Lan Yujian, Peng Qingping, Fu Bowen, Liu Huan
School of Integrated Traditional Chinese and Western Medicine, Southwest Medical University, Luzhou, Sichuan 646000, China; Department of Orthopaedics, The Affiliated Traditional Chinese Medicine Hospital, Southwest Medical University, Luzhou, Sichuan 646000, China.
Guangdong Medical Innovation Platform for Translation of 3D Printing Application, The Third Affiliated Hospital, Southern Medical University, Guangzhou, Guangdong 510630, China; Guangdong Engineering Research Center for Translation of Medical 3D Printing Application, Guangdong Provincial Key Laboratory of Digital Medicine and Biomechanics, National Key Discipline of Human Anatomy, School of Basic Medical Sciences, Southern Medical University, Guangzhou, Guangdong 510145, China; Department of Foot and Ankle Surgery, Center for Orthopedic Surgery, The Third Affiliated Hospital, Southern Medical University, Guangzhou, Guangdong 510630, China.
Toxicology. 2025 Feb;511:154029. doi: 10.1016/j.tox.2024.154029. Epub 2024 Dec 8.
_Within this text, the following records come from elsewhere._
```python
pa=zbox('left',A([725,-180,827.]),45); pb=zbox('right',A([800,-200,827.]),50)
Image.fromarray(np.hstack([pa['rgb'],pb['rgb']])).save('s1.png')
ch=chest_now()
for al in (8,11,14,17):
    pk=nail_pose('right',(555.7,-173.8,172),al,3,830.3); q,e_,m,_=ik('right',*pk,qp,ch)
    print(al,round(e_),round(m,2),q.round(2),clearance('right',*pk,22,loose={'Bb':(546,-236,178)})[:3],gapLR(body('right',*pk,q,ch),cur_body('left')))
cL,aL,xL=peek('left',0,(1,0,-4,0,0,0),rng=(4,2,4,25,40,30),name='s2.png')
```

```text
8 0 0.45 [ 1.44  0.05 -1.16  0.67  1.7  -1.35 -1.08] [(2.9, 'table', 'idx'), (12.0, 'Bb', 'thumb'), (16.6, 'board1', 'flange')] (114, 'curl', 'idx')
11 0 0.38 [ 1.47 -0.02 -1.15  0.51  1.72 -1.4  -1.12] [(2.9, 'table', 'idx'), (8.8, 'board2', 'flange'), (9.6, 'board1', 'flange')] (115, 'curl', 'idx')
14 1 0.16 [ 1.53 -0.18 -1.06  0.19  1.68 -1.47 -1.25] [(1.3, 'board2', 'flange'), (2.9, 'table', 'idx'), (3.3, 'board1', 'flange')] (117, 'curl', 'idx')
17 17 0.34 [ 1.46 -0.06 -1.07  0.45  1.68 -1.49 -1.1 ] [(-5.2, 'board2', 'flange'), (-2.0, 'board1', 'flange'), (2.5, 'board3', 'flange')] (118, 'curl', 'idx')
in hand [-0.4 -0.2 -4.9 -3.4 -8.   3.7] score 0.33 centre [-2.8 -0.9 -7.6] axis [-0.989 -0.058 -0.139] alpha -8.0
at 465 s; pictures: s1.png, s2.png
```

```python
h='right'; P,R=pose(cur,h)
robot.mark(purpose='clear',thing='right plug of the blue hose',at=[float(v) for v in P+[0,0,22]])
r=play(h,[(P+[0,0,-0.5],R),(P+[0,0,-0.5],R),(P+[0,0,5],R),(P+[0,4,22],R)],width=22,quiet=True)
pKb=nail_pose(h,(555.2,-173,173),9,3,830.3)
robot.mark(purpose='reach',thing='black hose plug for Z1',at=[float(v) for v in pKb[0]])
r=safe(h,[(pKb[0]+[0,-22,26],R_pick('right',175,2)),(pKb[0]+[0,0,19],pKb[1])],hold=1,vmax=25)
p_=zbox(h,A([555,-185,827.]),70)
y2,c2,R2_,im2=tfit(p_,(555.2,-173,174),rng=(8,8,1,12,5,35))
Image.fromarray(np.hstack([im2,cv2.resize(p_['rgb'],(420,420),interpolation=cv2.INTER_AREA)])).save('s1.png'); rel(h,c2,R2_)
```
The growing prevalence of environmental pollutants has raised concerns about their potential role in thyroid dysfunction and related disorders. Previous research suggests that various chemicals, including plasticizers like acetyl tributyl citrate (ATBC), may adversely affect thyroid health, yet the precise mechanisms remain poorly understood. The objective of this study was to elucidate the complex effects of acetyl tributyl citrate (ATBC) on the thyroid gland and to clarify the potential molecular mechanisms by which environmental pollutants influence the disease process. Through an exhaustive exploration of databases such as ChEMBL, STITCH, and GEO, we identified a comprehensive list of 19 potential targets closely associated with ATBC and the thyroid gland. After rigorous screening using the STRING platform and Cytoscape software, we narrowed this list to 15 candidate targets, ultimately identifying five core targets: CBX5, HADHB, TRIM33, TP53, and CUL4A, utilizing three well-established machine learning methods. In-depth Gene Ontology (GO) and Kyoto Encyclopedia of Genes and Genomes (KEGG) pathway analyses conducted in the DAVID database revealed that the primary pathways through which ATBC affects the thyroid gland involve key signaling cascades, including the FoxO signaling pathway and metabolic pathways such as fatty acid metabolism. Furthermore, molecular docking simulations using Molecular Operating Environment software confirmed strong binding interactions between ATBC and these core targets, enhancing our understanding of their interactions. Overall, our findings provide a theoretical framework for comprehending the intricate molecular mechanisms underlying ATBC's effects on thyroid damage and pave the way for the development of preventive and therapeutic strategies against thyroid disorders caused by exposure to ATBC-containing plastics or overexposure to ATBC.
环境污染物的日益普遍引发了人们对其在甲状腺功能障碍及相关疾病中潜在作用的担忧。先前的研究表明,包括柠檬酸乙酰三丁酯(ATBC)等增塑剂在内的各种化学物质可能会对甲状腺健康产生不利影响,但其确切机制仍知之甚少。本研究的目的是阐明柠檬酸乙酰三丁酯(ATBC)对甲状腺的复杂影响,并阐明环境污染物影响疾病进程的潜在分子机制。通过对ChEMBL、STITCH和GEO等数据库的详尽探索,我们确定了与ATBC和甲状腺密切相关的19个潜在靶点的综合列表。在使用STRING平台和Cytoscape软件进行严格筛选后,我们将该列表缩小至15个候选靶点,最终利用三种成熟的机器学习方法确定了五个核心靶点:CBX5、HADHB、TRIM33、TP53和CUL4A。在DAVID数据库中进行的深入基因本体(GO)和京都基因与基因组百科全书(KEGG)通路分析表明,ATBC影响甲状腺的主要途径涉及关键信号级联反应,包括FoxO信号通路以及脂肪酸代谢等代谢途径。此外,使用分子操作环境软件进行的分子对接模拟证实了ATBC与这些核心靶点之间存在强烈的结合相互作用,加深了我们对它们相互作用的理解。总体而言,我们的研究结果为理解ATBC对甲状腺损伤的复杂分子机制提供了理论框架,并为开发针对因接触含ATBC塑料或过度接触ATBC而导致的甲状腺疾病的预防和治疗策略铺平了道路。